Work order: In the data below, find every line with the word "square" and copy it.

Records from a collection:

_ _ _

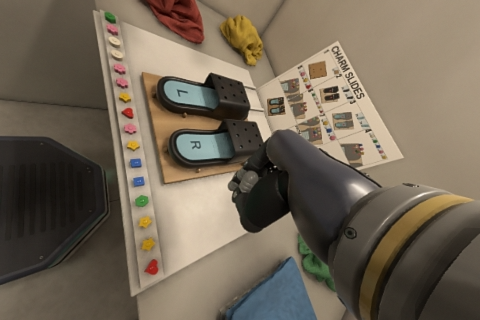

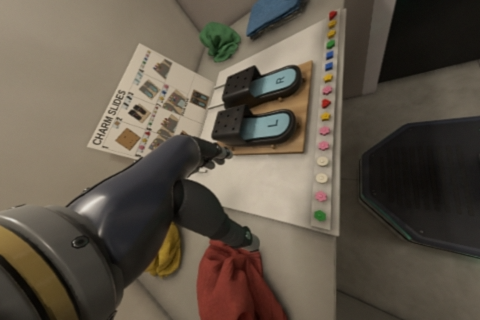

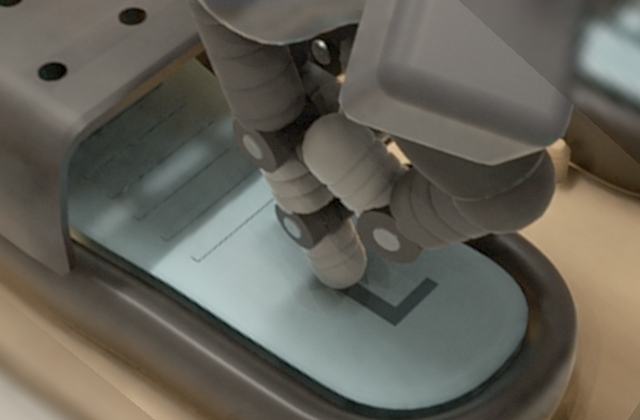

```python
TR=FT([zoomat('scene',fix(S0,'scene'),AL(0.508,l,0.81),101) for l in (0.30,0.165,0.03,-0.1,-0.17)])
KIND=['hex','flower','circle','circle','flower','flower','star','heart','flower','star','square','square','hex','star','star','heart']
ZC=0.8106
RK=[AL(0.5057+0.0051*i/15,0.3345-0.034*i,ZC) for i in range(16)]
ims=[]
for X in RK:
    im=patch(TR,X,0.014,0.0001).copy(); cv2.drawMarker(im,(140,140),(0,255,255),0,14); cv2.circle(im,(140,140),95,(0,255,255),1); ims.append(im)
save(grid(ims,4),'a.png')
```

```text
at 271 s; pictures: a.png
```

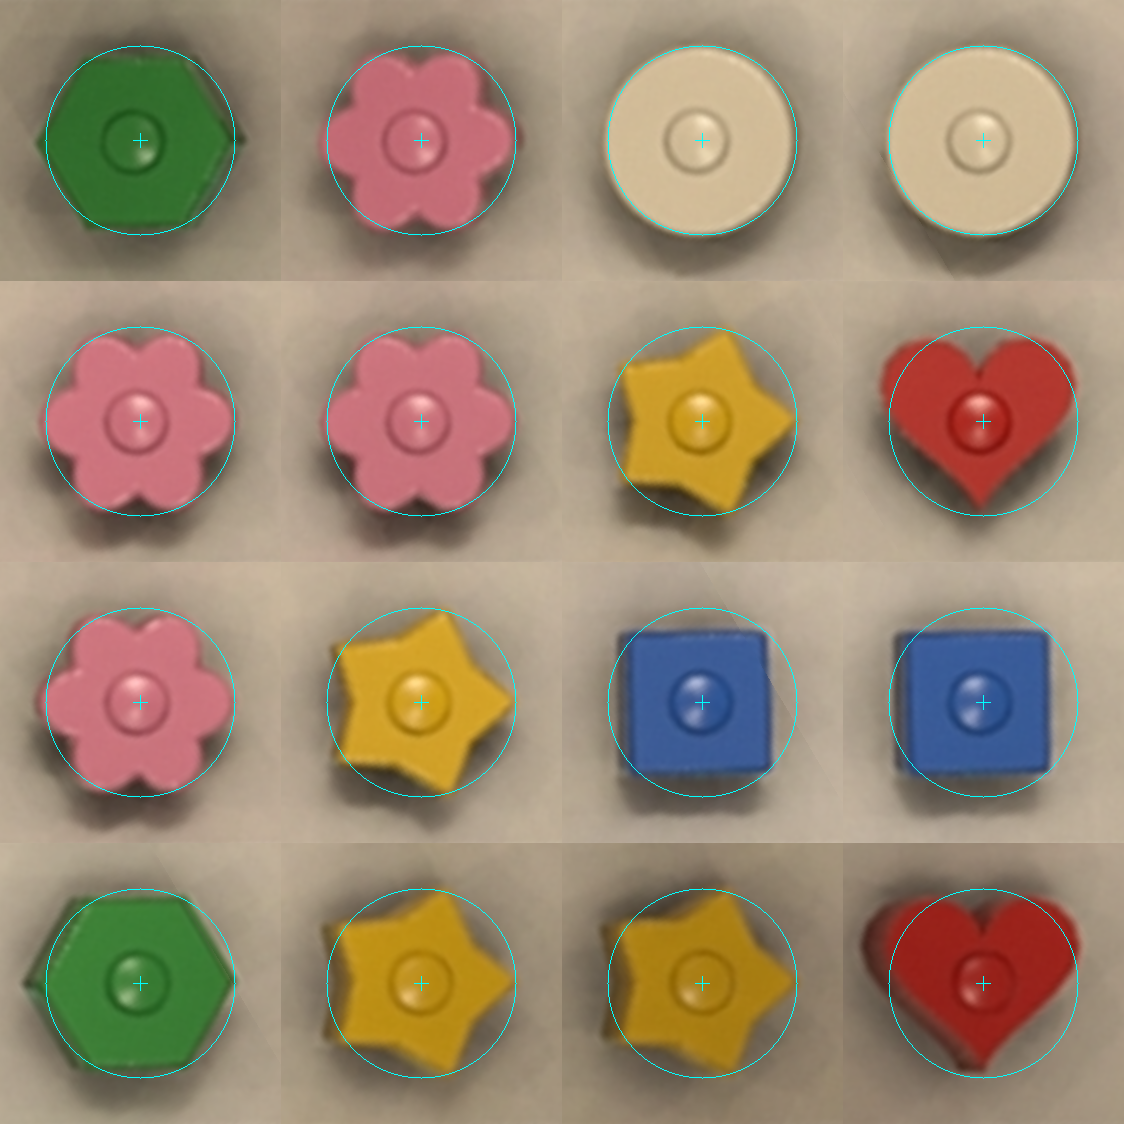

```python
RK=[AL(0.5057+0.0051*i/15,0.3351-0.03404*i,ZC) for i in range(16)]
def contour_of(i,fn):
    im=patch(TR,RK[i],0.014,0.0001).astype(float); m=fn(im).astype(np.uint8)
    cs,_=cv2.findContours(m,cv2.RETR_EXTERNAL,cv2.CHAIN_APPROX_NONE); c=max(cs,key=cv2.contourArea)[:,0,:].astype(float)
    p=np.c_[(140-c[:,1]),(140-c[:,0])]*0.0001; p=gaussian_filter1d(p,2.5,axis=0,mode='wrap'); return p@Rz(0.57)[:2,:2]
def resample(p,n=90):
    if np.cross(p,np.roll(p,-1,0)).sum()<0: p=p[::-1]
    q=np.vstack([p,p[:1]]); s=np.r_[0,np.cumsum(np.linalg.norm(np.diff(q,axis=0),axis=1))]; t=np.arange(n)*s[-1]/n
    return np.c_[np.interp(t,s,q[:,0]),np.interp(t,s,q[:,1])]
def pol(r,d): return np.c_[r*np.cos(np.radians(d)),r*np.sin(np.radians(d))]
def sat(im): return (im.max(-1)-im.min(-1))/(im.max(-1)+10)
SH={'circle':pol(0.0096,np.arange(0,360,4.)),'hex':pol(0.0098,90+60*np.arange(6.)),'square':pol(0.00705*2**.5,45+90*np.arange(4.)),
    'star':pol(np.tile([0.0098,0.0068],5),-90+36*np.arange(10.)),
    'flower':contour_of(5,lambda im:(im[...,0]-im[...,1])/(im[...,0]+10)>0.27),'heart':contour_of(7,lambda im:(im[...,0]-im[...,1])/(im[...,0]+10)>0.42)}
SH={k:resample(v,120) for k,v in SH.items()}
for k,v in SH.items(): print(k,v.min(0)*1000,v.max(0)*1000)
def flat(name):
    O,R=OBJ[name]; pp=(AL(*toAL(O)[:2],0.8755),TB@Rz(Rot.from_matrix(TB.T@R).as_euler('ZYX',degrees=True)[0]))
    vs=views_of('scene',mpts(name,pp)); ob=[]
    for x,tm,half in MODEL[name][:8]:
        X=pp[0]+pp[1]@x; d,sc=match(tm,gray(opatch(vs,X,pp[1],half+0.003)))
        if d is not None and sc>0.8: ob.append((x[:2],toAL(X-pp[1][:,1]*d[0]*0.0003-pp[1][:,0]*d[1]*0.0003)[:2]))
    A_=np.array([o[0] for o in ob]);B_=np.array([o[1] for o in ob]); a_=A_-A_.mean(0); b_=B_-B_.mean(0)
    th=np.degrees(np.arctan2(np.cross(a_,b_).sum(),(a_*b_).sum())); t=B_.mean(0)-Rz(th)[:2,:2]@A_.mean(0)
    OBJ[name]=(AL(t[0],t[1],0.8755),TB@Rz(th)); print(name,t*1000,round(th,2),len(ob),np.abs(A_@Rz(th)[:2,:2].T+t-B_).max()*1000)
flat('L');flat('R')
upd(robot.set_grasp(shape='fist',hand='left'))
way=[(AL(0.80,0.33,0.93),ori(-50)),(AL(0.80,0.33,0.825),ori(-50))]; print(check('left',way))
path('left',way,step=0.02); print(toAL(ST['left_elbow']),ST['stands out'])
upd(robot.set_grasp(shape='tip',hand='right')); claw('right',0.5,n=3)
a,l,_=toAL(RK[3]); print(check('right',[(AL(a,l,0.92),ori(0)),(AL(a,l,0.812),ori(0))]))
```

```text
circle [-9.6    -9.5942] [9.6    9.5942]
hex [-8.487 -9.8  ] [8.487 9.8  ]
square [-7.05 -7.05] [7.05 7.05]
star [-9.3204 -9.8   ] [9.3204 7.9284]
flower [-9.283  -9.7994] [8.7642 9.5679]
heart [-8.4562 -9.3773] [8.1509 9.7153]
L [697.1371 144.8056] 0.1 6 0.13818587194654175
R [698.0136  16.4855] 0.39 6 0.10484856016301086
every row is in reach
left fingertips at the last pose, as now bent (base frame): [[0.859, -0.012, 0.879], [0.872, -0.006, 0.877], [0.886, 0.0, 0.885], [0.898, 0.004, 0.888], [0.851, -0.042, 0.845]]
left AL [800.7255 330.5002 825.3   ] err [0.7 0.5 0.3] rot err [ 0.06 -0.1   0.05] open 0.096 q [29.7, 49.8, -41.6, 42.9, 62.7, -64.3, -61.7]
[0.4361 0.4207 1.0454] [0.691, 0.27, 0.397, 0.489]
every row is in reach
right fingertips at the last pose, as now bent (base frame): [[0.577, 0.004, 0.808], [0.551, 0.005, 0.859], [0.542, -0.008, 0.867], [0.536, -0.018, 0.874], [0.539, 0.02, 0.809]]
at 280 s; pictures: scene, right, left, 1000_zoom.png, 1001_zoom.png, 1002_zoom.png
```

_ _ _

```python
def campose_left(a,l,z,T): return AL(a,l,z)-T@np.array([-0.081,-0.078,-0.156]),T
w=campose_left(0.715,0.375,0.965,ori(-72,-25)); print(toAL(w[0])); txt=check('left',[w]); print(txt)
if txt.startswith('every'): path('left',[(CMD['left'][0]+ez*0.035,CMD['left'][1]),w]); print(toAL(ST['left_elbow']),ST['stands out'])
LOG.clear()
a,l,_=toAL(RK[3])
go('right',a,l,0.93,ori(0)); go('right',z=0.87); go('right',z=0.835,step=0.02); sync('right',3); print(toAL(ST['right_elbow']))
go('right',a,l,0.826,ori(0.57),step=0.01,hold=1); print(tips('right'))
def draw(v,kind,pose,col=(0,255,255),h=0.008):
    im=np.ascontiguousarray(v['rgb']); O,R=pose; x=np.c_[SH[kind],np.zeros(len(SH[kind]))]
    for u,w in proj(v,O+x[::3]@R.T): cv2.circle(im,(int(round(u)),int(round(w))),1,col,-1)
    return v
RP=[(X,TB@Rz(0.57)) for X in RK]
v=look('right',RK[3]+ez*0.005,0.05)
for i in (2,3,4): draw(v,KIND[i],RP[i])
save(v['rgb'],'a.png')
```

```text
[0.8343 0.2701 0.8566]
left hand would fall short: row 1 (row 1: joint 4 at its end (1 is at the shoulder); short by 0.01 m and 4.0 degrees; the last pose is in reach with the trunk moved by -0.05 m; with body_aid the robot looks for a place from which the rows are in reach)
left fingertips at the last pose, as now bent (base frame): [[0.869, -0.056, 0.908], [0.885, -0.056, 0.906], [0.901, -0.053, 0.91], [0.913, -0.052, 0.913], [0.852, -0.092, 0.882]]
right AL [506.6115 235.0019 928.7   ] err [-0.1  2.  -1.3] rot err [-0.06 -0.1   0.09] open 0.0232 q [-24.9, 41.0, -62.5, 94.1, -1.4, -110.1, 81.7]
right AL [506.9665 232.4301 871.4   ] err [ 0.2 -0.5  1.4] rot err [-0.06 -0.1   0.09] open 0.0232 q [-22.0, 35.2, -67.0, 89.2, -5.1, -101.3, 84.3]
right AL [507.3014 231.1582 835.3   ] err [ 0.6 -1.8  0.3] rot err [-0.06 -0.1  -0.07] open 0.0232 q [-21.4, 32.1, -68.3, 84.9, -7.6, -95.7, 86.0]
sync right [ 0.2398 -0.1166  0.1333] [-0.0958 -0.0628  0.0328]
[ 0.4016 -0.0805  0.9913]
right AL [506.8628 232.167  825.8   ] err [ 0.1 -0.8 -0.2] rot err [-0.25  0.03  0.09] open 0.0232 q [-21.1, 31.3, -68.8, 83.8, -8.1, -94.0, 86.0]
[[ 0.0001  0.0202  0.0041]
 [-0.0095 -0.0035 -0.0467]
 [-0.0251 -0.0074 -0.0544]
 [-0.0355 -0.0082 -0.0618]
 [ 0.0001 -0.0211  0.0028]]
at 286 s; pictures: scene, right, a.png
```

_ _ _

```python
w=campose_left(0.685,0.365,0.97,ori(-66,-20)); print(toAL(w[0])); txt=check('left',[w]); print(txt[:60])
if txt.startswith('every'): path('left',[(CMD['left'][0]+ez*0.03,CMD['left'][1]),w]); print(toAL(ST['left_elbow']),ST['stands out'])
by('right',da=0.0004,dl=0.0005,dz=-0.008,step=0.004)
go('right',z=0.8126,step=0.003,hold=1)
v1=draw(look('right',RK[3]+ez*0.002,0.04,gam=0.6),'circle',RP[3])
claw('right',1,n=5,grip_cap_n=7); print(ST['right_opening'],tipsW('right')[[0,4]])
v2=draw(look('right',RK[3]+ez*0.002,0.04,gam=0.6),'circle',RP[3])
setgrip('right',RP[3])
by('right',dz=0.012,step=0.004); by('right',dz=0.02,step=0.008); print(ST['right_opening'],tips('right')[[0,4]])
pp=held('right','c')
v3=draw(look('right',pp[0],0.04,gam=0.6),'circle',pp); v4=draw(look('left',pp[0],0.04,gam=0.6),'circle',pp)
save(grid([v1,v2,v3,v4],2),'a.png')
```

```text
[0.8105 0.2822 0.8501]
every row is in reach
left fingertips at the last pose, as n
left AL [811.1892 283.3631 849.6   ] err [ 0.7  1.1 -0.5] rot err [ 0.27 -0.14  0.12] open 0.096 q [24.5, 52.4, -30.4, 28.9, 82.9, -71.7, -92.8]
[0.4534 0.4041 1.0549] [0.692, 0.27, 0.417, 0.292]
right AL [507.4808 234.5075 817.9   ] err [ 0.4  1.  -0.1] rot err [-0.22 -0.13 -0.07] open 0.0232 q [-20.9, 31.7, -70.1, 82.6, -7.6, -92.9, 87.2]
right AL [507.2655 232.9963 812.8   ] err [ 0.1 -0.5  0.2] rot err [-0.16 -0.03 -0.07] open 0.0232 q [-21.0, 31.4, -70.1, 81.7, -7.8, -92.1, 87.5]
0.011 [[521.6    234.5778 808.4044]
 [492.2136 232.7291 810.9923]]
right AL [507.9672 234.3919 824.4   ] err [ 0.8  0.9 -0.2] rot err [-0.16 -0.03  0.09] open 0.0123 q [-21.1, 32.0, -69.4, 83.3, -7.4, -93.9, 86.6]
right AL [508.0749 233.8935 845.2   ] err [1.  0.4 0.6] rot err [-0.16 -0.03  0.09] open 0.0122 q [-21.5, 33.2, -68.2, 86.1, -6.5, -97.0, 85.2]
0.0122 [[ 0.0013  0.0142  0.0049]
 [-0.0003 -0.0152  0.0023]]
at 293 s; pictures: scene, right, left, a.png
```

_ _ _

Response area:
KIND=['hex','flower','circle','circle','flower','flower','star','heart','flower','star','square','square','hex','star','star','heart']
SH={'circle':pol(0.0096,np.arange(0,360,4.)),'hex':pol(0.0098,90+60*np.arange(6.)),'square':pol(0.00705*2**.5,45+90*np.arange(4.)),
square [-7.05 -7.05] [7.05 7.05]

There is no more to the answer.